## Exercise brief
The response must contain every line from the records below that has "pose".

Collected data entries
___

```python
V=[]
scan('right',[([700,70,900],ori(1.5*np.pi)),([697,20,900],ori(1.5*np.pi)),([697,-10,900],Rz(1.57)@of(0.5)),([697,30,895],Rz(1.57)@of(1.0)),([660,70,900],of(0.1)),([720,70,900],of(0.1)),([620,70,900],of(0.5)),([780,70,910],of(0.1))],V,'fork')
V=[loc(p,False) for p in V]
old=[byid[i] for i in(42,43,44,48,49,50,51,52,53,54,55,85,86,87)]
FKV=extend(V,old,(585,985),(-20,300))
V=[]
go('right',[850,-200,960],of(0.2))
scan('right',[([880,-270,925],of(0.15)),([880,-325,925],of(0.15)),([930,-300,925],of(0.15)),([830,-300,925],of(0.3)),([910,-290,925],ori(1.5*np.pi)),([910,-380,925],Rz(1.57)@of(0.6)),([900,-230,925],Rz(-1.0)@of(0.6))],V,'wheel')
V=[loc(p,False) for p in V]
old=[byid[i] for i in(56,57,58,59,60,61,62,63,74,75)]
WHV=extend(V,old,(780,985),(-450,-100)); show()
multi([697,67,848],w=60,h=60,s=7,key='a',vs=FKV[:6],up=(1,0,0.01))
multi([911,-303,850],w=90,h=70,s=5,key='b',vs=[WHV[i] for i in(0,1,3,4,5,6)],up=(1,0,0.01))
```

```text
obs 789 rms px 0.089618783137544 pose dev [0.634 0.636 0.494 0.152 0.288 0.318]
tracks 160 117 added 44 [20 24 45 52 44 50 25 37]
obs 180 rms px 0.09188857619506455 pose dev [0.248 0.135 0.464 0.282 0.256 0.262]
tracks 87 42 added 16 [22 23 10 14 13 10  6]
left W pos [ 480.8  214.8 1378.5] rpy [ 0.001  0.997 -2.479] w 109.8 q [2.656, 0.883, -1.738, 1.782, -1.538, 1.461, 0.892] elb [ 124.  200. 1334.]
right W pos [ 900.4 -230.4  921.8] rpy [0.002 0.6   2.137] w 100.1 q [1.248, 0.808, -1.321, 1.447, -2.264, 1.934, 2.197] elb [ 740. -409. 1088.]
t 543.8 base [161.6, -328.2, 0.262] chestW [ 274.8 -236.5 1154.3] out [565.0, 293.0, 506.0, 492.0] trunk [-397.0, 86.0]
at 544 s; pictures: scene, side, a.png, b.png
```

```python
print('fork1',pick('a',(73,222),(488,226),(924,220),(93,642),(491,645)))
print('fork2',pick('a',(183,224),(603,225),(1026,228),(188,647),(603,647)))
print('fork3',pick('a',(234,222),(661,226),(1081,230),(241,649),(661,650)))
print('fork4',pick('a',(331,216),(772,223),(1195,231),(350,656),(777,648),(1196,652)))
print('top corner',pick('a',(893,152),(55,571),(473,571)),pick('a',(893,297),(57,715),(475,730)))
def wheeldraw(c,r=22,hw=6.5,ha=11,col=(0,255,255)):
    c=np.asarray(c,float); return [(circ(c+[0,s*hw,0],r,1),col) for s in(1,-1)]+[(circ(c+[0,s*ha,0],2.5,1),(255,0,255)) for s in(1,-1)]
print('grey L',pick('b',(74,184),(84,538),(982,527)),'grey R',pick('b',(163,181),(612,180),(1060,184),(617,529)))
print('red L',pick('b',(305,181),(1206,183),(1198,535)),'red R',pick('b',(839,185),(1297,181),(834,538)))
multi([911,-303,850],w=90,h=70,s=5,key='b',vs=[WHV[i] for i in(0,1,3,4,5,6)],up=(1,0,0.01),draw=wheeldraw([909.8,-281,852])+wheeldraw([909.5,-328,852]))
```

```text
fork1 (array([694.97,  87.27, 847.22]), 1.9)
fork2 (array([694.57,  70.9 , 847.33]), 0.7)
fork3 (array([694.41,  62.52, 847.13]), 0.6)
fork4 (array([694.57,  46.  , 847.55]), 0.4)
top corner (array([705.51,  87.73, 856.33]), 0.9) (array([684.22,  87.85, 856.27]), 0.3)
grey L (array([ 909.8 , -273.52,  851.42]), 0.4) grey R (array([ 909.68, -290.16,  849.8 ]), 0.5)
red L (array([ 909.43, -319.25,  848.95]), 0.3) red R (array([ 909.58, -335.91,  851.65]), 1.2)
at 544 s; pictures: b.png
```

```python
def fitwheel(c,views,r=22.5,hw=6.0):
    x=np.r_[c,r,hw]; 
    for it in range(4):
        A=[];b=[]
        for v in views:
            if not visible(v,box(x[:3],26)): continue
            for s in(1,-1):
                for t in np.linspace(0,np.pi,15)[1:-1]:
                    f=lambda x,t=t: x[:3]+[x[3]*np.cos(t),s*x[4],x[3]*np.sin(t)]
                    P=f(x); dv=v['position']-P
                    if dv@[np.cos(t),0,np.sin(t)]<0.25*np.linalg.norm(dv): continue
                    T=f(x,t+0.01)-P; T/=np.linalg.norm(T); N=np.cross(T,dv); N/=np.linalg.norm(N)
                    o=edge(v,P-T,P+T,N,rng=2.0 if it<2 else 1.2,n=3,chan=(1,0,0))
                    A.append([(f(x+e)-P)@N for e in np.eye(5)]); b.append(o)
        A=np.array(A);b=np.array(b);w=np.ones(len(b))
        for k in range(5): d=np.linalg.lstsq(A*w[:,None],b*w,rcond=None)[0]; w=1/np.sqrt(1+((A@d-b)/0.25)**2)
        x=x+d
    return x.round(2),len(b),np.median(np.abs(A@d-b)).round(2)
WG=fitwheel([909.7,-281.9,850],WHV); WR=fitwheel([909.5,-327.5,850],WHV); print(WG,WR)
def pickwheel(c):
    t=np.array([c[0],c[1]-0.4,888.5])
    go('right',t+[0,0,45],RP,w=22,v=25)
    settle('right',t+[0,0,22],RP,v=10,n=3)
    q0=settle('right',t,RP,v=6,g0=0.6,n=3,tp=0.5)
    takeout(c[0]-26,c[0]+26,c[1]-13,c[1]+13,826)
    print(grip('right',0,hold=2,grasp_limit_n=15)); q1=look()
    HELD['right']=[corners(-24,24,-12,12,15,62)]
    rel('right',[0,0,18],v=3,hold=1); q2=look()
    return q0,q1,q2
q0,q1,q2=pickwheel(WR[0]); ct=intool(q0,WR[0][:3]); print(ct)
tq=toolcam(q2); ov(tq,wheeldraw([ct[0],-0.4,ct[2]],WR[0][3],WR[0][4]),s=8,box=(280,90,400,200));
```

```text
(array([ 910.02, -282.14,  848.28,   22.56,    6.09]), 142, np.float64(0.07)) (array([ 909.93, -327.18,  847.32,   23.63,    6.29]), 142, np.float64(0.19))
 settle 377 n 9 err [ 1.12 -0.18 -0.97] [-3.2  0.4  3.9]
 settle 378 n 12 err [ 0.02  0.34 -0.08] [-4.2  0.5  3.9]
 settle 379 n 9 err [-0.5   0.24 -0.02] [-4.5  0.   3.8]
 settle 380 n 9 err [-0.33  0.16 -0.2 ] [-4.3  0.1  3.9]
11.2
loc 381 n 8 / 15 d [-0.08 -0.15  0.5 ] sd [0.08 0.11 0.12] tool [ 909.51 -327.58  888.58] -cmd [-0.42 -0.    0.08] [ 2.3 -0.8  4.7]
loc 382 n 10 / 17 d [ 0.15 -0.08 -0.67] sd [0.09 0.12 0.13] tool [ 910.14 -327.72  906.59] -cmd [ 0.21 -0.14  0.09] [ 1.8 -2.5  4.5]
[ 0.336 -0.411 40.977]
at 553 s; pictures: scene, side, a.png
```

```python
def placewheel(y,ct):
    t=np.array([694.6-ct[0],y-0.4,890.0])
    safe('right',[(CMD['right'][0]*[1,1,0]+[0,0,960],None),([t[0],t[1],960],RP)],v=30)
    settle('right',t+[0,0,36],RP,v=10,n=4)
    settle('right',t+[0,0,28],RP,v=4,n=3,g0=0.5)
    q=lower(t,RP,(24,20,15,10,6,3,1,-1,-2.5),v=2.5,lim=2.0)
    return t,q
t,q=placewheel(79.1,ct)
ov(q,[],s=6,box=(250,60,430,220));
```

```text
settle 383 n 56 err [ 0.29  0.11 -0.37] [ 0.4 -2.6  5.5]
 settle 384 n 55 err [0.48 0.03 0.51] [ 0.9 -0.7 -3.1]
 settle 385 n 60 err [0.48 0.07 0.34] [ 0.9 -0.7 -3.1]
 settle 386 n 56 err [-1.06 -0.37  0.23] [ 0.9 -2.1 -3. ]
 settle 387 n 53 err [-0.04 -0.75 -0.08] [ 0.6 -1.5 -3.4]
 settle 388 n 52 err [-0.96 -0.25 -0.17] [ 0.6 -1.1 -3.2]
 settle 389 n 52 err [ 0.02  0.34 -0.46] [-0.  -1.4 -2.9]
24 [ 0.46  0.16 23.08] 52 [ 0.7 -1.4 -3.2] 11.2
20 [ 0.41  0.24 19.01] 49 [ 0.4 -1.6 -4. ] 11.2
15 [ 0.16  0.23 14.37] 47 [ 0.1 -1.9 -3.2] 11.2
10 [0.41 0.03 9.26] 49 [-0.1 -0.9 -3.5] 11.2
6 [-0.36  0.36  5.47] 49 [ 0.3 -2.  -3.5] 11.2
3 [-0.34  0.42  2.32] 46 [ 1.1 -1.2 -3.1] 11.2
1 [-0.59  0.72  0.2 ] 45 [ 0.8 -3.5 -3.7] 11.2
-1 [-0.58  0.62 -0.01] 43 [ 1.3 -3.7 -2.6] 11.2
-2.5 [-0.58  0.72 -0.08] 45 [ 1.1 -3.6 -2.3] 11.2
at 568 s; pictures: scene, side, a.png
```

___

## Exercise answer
obs 789 rms px 0.089618783137544 pose dev [0.634 0.636 0.494 0.152 0.288 0.318]
obs 180 rms px 0.09188857619506455 pose dev [0.248 0.135 0.464 0.282 0.256 0.262]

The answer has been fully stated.